The creation of this first British empire brought its own vexations. Weighted with war debts, the treasury spent half of the government’s annual tax revenue on interest payments. It seemed only fair to the King and his government that colonists should help shoulder the burden; a typical American, by Treasury Board calculations, paid no more than sixpence a year in Crown taxes—one-50th of the average Englishman’s payment—even as Americans benefited from the eradication of the French and Spanish threats and from the navy’s protection of North American trade.
Yet Americans bridled at all attempts by Parliament to extract further revenue from them without the approval of their own provincial assemblies. For generations, a British policy of “salutary neglect” had left colonists accustomed to self-sufficient autonomy. They also resented British prohibitions against making hats, woolens, and other goods that might compete with manufacturers in the mother country. The deployment of British army regiments in America to keep white colonists from encroaching on Native lands to the west further aggrieved men such as George Washington and Benjamin Franklin, who saw opportunity and wealth just over the horizon. Almost imperceptibly, a quarrel over taxes and filial duty metastasized into a struggle over sovereignty.

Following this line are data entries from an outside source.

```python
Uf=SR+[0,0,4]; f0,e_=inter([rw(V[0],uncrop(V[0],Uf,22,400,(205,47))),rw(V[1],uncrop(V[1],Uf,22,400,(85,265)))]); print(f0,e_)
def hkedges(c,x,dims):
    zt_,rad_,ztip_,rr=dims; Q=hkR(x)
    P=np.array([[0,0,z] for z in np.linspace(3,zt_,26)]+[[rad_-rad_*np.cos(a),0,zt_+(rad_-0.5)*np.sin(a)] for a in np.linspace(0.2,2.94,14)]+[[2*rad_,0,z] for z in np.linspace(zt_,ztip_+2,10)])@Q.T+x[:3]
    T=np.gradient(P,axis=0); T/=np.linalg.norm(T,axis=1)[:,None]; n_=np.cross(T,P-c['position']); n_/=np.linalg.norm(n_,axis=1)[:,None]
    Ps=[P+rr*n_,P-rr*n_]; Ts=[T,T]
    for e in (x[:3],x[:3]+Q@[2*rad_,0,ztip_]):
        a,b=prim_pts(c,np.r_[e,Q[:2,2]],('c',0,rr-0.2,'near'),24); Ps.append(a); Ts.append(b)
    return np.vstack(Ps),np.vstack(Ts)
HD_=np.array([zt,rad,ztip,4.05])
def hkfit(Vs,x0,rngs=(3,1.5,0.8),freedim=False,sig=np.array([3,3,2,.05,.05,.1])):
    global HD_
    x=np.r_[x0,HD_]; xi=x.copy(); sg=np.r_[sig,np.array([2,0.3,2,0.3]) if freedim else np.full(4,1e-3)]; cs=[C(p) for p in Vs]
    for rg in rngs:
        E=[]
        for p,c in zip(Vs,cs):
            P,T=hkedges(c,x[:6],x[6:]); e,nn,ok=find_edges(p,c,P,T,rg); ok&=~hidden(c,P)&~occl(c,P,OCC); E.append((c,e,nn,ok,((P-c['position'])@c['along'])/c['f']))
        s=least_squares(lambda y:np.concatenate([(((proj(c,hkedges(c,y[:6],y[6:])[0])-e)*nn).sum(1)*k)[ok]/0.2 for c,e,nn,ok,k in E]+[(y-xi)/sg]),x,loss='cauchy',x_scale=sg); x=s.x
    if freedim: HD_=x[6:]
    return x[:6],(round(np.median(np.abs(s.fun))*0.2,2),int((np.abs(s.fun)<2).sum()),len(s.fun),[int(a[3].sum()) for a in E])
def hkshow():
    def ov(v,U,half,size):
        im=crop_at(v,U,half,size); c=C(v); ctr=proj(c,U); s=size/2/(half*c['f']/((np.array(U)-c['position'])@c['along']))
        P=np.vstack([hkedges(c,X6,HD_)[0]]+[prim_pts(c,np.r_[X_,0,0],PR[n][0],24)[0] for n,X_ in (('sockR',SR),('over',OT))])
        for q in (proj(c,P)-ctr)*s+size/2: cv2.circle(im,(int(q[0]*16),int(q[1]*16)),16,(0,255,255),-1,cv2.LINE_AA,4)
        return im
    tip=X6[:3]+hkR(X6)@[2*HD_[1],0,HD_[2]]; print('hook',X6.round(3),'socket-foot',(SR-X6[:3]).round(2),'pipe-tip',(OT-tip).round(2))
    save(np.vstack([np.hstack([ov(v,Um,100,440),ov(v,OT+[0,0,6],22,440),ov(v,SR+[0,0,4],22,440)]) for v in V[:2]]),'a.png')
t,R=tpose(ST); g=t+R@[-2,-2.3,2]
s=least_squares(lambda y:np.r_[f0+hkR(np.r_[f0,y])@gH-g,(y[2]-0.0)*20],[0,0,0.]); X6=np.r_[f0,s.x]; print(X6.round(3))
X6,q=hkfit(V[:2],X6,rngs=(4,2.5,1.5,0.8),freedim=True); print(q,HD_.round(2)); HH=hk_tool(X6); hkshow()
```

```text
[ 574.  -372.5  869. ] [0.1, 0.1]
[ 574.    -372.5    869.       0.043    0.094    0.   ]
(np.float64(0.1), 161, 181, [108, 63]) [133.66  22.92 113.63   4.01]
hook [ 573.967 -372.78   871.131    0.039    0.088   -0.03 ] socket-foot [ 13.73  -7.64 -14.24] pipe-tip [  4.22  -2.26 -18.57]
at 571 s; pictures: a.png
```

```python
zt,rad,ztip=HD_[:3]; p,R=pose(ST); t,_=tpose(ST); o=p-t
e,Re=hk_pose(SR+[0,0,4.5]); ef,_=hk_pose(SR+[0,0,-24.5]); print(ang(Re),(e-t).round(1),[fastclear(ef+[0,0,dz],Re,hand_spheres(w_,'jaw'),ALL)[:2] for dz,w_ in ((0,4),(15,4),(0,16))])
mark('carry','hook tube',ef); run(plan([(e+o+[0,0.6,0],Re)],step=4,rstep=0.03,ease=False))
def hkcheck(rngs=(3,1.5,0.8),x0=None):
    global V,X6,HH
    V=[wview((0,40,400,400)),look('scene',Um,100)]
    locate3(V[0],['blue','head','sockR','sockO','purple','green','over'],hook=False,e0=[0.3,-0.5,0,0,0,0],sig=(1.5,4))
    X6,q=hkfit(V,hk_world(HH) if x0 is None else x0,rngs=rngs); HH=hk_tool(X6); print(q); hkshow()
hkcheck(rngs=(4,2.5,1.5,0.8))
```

While rescinding earlier tax measures, including the Stamp Act, Parliament, with the King’s agreement, asserted its own fiscal authority by keeping a small residual tax on tea. Whooping insurrectionists, said to be “dressed in the Indian manner,” responded by dumping 45 tons of British tea into Boston Harbor in December 1773. The King’s heart hardened. Spurning pleas for moderation, he denounced “a dangerous spirit of resistance” among “my deluded subjects” in America, whom he likened to froward children. This resistance to Crown authority, with its sulfurous whiff of republicanism, threatened not only to undermine Parliament’s authority but also to bring moral disorder and the collapse of European hegemony in the New World. “Blows must decide,” George wrote of the colonists in November 1774, “whether they are to be subject to this country or independent.” He advocated “the most coercive measures.”